14/08/2006

Farinhada de domingo

Lágrimas da Vida

Fidel está doente, as bombas caem nas cabeças de crianças lá pelos lados do oriente, Alckmin cai nas pesquisas, Heloísa Helena esganiça na tv, Lula foge dos debates, Internacional e São Paulo decidem a Libertadores da América, São Paulo está sob ataque de um tal de PCC. O mundo parece que vai ficando de cabeça para baixo cinco vezes por dia. Mas, por incrível que pareça, não foi nada disso que me trouxe a maior emoção da semana que passou. Foi uma novela. Acredite, se quiser.

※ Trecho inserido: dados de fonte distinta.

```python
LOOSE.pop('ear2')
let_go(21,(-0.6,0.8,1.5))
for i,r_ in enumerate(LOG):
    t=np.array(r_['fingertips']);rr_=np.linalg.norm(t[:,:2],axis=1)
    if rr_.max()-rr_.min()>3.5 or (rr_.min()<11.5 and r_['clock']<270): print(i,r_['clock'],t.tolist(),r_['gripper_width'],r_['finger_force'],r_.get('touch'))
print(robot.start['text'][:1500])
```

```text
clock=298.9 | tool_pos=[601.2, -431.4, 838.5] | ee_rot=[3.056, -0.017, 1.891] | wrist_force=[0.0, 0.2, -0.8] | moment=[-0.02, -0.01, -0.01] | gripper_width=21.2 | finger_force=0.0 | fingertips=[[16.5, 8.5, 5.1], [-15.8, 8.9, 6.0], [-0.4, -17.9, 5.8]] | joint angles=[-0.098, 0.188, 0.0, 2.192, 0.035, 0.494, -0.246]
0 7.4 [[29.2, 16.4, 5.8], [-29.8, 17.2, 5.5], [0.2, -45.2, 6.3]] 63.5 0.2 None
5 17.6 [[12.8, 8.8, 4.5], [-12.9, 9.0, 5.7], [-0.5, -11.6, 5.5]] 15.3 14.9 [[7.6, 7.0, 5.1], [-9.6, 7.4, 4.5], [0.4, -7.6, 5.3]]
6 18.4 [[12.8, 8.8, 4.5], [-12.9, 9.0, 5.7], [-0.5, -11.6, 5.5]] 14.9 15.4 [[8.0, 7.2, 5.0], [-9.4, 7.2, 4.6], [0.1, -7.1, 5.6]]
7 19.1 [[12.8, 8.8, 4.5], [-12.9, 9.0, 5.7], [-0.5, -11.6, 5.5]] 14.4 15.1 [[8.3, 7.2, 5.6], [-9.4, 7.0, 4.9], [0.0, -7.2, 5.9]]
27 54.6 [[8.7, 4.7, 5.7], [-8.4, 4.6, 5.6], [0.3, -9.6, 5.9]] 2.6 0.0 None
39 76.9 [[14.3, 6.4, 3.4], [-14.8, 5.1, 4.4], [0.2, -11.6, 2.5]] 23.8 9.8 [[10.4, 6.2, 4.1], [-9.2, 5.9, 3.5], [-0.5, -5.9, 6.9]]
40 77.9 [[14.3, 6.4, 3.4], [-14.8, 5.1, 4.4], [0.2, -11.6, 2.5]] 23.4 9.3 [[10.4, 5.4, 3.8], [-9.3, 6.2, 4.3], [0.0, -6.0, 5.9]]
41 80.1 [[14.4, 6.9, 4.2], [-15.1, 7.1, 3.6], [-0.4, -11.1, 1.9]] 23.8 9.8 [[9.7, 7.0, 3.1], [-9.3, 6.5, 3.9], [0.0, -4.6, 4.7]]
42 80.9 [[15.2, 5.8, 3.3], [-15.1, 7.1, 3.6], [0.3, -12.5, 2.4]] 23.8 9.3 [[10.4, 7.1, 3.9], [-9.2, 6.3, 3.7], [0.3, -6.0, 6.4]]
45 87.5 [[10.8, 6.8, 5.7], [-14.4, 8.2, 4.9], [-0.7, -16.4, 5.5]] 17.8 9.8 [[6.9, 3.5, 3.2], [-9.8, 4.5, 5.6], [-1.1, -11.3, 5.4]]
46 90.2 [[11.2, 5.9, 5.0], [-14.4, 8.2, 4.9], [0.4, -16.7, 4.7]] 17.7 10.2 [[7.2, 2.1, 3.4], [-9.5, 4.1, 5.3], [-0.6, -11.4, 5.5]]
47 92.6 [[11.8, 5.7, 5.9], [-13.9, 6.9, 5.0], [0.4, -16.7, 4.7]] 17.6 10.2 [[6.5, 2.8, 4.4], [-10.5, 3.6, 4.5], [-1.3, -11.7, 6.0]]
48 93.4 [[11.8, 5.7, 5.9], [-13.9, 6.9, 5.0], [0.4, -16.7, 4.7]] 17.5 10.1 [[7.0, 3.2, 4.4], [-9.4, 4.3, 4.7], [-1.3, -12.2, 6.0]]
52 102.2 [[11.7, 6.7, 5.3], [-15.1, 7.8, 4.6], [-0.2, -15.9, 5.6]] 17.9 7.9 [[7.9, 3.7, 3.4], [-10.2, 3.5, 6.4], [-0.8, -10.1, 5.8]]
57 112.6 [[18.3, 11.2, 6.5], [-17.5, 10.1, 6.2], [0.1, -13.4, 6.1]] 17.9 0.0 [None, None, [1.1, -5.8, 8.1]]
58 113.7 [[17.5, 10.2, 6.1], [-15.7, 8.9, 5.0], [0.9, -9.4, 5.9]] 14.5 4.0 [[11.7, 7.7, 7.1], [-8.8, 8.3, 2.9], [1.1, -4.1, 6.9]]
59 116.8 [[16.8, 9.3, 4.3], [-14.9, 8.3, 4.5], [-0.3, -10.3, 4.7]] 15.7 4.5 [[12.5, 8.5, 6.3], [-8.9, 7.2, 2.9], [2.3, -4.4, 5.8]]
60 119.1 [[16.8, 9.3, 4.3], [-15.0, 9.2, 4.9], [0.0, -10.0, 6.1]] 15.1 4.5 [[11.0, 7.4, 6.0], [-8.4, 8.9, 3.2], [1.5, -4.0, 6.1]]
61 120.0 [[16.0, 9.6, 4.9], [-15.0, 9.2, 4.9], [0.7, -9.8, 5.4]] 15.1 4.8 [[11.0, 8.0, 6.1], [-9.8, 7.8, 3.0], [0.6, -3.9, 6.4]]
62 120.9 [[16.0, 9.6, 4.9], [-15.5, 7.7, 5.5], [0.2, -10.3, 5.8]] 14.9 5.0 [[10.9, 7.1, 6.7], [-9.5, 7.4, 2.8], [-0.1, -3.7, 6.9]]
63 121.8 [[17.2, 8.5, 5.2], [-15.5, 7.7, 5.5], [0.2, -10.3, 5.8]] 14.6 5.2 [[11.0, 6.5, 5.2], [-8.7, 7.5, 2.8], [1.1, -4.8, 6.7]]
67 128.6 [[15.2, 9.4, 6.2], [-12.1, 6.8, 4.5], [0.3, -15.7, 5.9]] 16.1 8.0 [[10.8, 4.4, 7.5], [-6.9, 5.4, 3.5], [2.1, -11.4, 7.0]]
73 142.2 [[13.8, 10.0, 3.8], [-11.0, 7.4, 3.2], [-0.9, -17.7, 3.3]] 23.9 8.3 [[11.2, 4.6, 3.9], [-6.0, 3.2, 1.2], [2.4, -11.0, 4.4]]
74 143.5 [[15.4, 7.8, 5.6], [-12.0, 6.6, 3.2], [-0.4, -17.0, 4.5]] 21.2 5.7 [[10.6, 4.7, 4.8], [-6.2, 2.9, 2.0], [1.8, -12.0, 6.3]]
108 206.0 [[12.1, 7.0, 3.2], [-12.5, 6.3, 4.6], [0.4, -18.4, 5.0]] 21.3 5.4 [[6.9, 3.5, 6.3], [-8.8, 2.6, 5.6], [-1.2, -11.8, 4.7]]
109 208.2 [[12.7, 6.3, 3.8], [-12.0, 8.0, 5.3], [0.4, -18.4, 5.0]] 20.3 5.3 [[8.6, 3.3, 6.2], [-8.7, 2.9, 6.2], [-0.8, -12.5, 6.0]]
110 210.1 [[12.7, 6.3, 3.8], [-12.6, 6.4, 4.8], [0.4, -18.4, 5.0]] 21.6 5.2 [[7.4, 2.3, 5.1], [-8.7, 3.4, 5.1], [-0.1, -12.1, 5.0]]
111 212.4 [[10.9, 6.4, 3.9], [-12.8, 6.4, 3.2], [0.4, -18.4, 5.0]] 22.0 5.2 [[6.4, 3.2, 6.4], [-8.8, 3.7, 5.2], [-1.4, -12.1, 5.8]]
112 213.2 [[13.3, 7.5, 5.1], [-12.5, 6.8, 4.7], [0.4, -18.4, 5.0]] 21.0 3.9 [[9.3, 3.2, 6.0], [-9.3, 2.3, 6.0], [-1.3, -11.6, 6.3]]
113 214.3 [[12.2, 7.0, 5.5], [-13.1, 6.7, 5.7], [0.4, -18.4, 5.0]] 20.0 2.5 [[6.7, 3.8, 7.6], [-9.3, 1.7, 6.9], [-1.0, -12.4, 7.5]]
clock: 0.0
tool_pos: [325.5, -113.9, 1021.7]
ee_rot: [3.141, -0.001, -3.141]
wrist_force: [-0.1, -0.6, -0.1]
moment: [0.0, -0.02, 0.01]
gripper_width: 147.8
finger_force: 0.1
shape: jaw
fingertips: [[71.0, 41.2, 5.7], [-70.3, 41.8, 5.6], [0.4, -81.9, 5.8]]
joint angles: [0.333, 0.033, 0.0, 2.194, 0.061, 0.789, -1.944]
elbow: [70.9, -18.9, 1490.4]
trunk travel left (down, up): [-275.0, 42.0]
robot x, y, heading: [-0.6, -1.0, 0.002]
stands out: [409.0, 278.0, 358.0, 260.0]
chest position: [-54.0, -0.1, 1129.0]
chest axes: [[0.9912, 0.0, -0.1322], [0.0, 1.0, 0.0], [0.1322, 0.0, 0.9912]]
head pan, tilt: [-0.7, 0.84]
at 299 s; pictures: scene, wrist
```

Muita gente que me conhece, inclusive pessoas bem próximas, criaram a lenda de que eu abomino as novelas. Não é verdade. Não tenho nada contra elas. Pelo contrário. Não contra as boas novelas. Tenho, sim, contra as idiotas. Até porque não é razoavelmente inteligente abominar o único contato que a grande maioria do povo brasileiro pode ter com a dramaturgia. Simplesmente execrar as novelas não deixa de ser, apenas, um exercício de intelectualismo fajuto e uma prova do afastamento de uma certa camada da "inteligentzia" brasileira que se fecha no seu mundinho e esquece que, do lado de fora de seu cérebro genial e lá, bem longe do seu umbigo, existe um Brasil formado por gente comum, sem escolaridade, sem saber ler, sem acesso a qualquer coisa que seja além do sonho.

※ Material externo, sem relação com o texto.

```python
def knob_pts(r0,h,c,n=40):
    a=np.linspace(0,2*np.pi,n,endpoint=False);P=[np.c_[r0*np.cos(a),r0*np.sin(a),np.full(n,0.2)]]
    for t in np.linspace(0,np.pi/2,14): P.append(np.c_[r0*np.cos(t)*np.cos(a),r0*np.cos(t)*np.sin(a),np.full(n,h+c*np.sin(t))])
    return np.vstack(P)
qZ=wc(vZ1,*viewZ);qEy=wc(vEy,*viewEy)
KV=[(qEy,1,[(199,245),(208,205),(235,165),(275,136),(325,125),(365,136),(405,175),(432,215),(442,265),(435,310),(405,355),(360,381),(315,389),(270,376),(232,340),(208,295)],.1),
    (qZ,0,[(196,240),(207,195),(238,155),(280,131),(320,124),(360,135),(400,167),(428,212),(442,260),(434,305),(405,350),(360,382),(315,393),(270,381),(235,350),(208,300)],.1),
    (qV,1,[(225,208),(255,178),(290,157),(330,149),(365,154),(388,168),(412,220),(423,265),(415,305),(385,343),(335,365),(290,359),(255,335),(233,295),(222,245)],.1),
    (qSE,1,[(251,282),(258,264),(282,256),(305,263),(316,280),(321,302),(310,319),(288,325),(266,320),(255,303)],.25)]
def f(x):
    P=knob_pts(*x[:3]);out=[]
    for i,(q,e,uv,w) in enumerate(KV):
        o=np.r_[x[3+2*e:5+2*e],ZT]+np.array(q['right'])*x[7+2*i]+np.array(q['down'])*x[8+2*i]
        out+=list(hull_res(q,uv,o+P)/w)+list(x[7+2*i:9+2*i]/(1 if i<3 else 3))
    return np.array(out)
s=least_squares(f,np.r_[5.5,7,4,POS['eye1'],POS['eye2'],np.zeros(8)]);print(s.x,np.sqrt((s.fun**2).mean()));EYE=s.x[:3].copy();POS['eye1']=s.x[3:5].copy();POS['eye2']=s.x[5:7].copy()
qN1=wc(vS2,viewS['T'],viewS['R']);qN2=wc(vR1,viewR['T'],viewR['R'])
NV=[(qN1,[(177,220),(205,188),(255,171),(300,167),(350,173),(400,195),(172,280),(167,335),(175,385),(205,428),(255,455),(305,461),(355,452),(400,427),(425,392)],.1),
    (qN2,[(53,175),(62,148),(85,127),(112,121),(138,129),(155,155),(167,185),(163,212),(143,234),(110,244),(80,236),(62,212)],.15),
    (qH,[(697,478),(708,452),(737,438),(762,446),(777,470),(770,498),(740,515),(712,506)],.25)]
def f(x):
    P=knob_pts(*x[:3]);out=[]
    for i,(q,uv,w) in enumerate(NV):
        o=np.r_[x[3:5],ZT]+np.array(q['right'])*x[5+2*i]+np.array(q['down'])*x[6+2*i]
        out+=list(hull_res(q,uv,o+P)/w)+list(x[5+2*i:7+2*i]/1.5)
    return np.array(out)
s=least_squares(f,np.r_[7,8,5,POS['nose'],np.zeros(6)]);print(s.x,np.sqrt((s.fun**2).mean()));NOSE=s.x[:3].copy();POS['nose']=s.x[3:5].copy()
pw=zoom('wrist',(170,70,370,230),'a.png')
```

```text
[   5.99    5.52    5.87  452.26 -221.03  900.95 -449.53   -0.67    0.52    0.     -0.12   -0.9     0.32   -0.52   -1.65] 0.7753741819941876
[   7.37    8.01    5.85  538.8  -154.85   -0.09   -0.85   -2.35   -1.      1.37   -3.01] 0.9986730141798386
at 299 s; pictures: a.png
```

A novela de tv é o canal onde o brasileiro se vê, se emociona, exercita a imaginação, mesmo que a vida nacional se apresente de forma um tanto quanto desfocada na maioria das vezes, é verdade. Mas é ali, naqueles 60 minutos diários, que o Brasil exercita a capacidade de sonhar, de torcer pelos mocinhos e de ver vilões sofrendo e sendo punidos. Um pouco de maniqueísmo não faz mal antes de dormir, ainda mais depois de se ver, nos telejornais, sanguessugas se banqueteando com grandes pizzas no Planalto Central.

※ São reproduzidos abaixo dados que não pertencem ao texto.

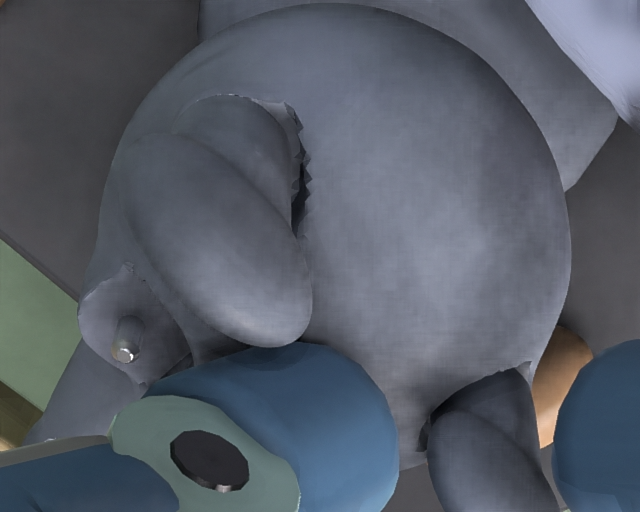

Pois bem: fiquei emocionado com Páginas da Vida. A cena, ou todo o capítulo, que mostra a morte da mocinha grávida e abandonada pelo namorado, a dureza da mãe e a emoção descontrolada do pai apaixonado pela cria, foi de cortar o coração e de arrancar emoções esquecidas dentro da gente. E de fazer refletir. Refletir sobre os valores que damos à vida, sobre as desimportâncias que os fatos cotidianos têm em relação às coisas que realmente importam: quem a gente ama, quem a gente respeita, nossos sonhos desfeitos, nossas necessidades de afeto, confiança e suporte. Quantas Nandas não assistiram à novela com os olhos cheios de verdade, pensando em pais e mães incapazes de perceber que o, como queiram, erro cometido e uma inconsequente gravidez não merecem o preconceito nem o dedo em riste. Quantas Martas não puderam ver dentro de si mesmas o absurdo da intolerância. Quantos pais como Alex não perceberam que o amor de um pai pode ser maior que a necessidade de um cinturão cortando o ar em direção a um corpo que abriga uma alma que precisa de carinho.
Não é o caso de se fazer, de uma cena ou de toda a novela, um manifesto em favor do que quer que seja. Novelas, como os livros, são entretenimento e, exceções feitas às Uga-ugas e congêneres que levam como única mensagem a futilidade e o narcisismo, não deixam de cumprir sua função: entreter e, ao entreter, provocar, questionar e fazer refletir.
Páginas da Vida, aqui e ali, pega o atalho fácil da polêmica marketeira. Mas nessa seqüência, em especial, ultrapassou o denuncismo babaca, o bandeirismo intelectualóide, e tocou de verdade, em momento de raríssima inspiração conjunta de atores e direção, em algo realmente relevante: o preconceito e a intolerância que insistem em ficar à espreita nas salas de visitas do que chamamos, comumente, de família.
Foi, definitivamente, emocionante. Que continue assim.